Pruning For Safety

Most people think of appearances when it comes to pruning. But there’s an important safety factor involved, too. Pruning removes dead limbs and branches and that makes for safer trees. Dead limbs and branches have a nasty tendency to fall off, particularly during high winds. If luck is on your side, there’s no damage – property or bodily. If luck isn’t on your side… Well, let’s just say it’s worth the time to do the pruning.

Examine trees annually to determine whether pruning is needed. In addition to keeping your trees safe and looking good, proper pruning is good for your trees’ health, too. It can add years to the overall life of your trees. Getting rid of dead, diseased, or damaged branches and limbs helps reduce further damage, much like removing gangrenous tissue saves human limbs.

Preventative pruning, in the form of removing crowded, rubbing or misshapen branches or branches with narrow crotch angles cuts down on tree damage in the long run. But, be careful. Too much of a good thing when it comes to pruning brings a new set of problems.

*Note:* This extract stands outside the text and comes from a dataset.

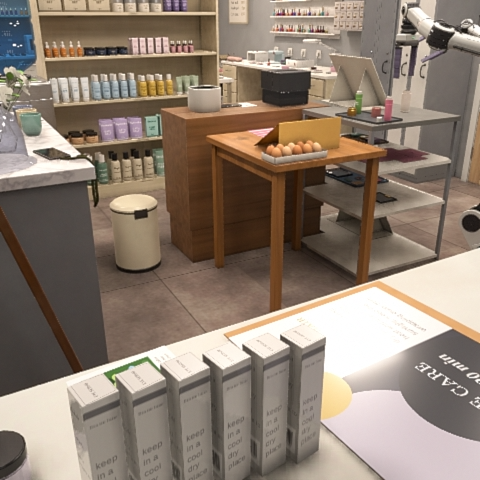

The practice called topping or heading back the tree trunk to reduce the tree height may destroy the tree form and create large wounds, entry pathways for disease and insects,  basically like pruning on steroids, and just like the use of steroids, nothing about topping is good.

One of the myths about topping is that it’ll keep your trees from getting “too big”. Of course, proper tree selection in the first place negates that issue. Consider that one busted! Once you top a deciduous tree, you’ve kicked its growth rate into overdrive. The tree tries to re-grow its missing leaf area because it needs them to produce food. This growth spike won’t stop until the topped tree is approximately the same size it was pre-topping. The only exception to this rule happens when you’ve so injured the tree that it dies.

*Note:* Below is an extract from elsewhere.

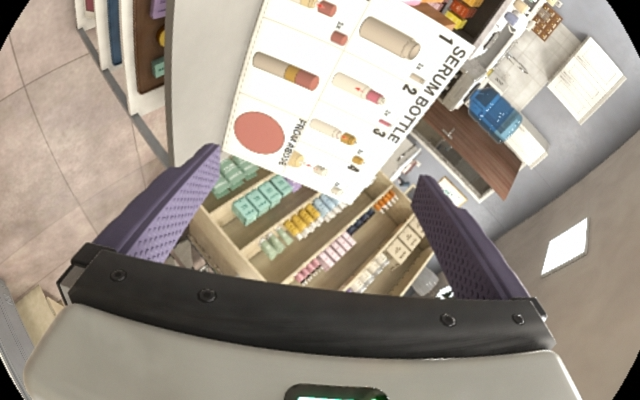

All of that work amounts to nothing AND creates a potential hazard! Excessive topping sometimes creates internal columns of rotten wood due to exposure to the organisms that cause rot. If not rot, then starvation hits the tree since topping removes all the leaves. A starved tree eventually dies and a dead tree is a hazard. The re-growth – new limbs coming from shoots and suckers – is often quite weak and susceptible to breakage.

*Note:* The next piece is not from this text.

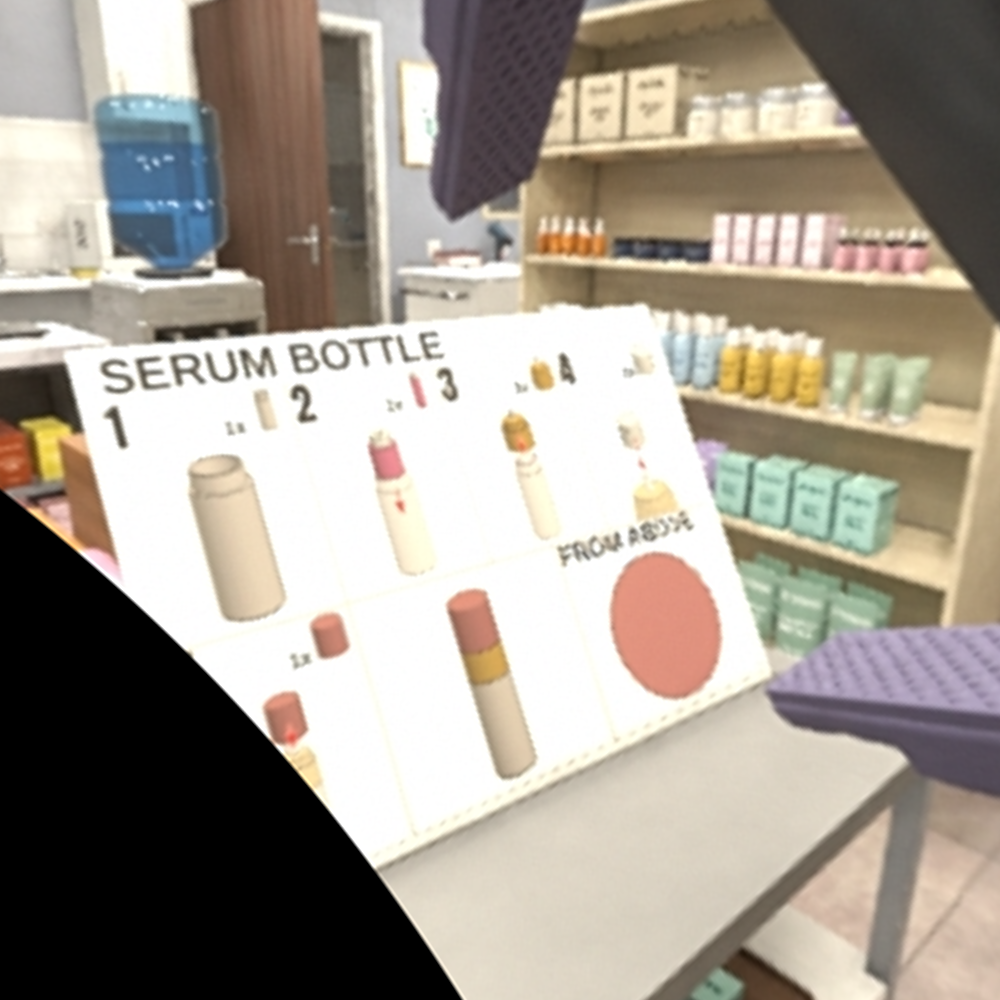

Topping trees also creates a potential economic hazard. Trees have economic value and topping can reduce that value by hundreds of dollars. That ultimately reduces your property value. You’re also opening yourself to legal liability for any damage your dead or dying topped trees cause. Even if you’ve been lucky and they haven’t caused damages, many cities fine homeowners for topping trees due to the public safety factor.

Lastly, it’s just ugly. Trees are beautiful life forms, full of history. Topping wipes out growth of almost (or over) a century in one day and all that beauty is lost forever. Be wise, be safe, and don’t top your trees. When is doubt, consult with a certified arborist for a tree health or tree risk assessment, an ounce of prevention is worth more than a pound of cure.